22 October 2024

Disruptions in the Red Sea, Suez Canal, and Panama Canal have driven up shipping costs, sending shockwaves through the global economy.

Global shipping costs surged in the first half of 2024, driven by unprecedented disruptions in major maritime routes and rising operational costs.

The strain on supply chains and economies is intensifying, with vulnerable small island developing States (SIDS) and least developed countries (LDCs) facing the worst impacts.

As freight rates rise, so do concerns over trade sustainability, economic growth and the global effort to achieve sustainable development goals.

Freight rates soared amid route disruptions

Freight rates have skyrocketed in 2024 due to rerouted vessels, port congestion and higher operational costs.

By mid-2024, the Shanghai Containerized Freight Index (SCFI) had more than doubled compared to late 2023. According to the latest available data, as of 18 October 2024, the SCFI was down 45% from its 2024 high and 60% below its record level during COVID-19. However, it remained 115% above the pre-pandemic average and more than double the 2023 average.

Beyond the primary trans-Pacific and Europe-bound routes, spot freight rates also surged. From January to July 2024, the average rate on the SCFI Shanghai–South America route more than doubled to $9,026 per twenty-foot equivalent unit (TEU), the highest level since September 2022.

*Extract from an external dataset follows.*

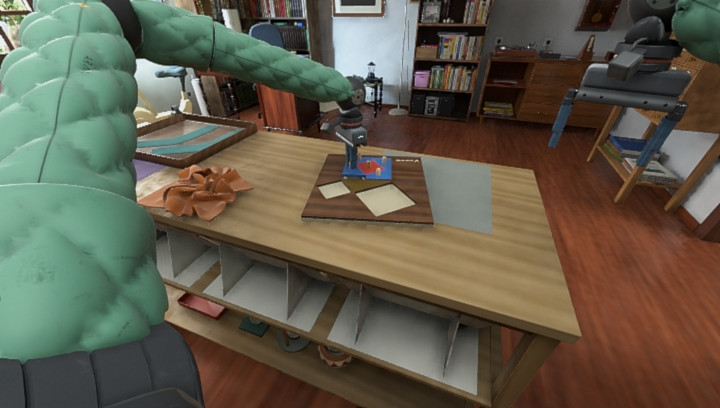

During the same period, the SCFI Shanghai–South Africa route saw its average rate almost triple to $5,426 per TEU (the highest since July 2022), while the SCFI Shanghai–West Africa average rate jumped 137% to $5,563 per TEU (the highest since August 2022).

Disruptions in key routes through the Red Sea, Suez Canal and Panama Canal have significantly increased freight rate volatility. Factors like increased shipping distances, heightened fuel consumption and rising insurance premiums have all contributed to a “perfect storm” of cost pressures.

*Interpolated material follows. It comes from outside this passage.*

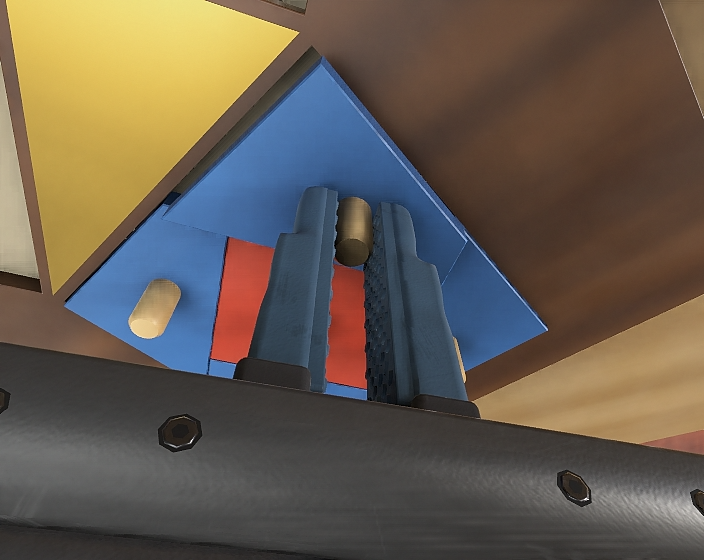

UN Trade and Development (UNCTAD) estimates show that disruptions due to climate-induced low water levels in the Panama Canal contributed 49 percentage points to the overall 45% rise in the Baltic Dry Index between October 2023 and January 2024.

Similarly, the organization’s calculations indicate that the Red Sea crisis and Suez Canal disruptions contributed 148 percentage points to the cumulative 120% increase in the China Containerized Freight Index from October 2023 to June 2024.

Overcapacity in container shipping has mitigated rate volatility, enabling the industry to accommodate increased demand. However, any further disruptions or spikes in demand could expose risks and increase freight rates, underlining the need for effective supply management to balance supply and demand.

The impact on trade and economies

The sharp rise in freight rates is having profound ripple effects on global trade and economic stability.

UN Trade and Development’s Review of Maritime Transport 2024 estimates that global consumer prices could increase by 0.6% by 2025 as shipping costs filter through supply chains.

Vulnerable economies like SIDS are expected to face an even sharper rise, with consumer prices climbing by up to 0.9%, threatening food security and economic growth. Processed food prices, in particular, are projected to rise by 1.3%, further exacerbating the challenges for these nations.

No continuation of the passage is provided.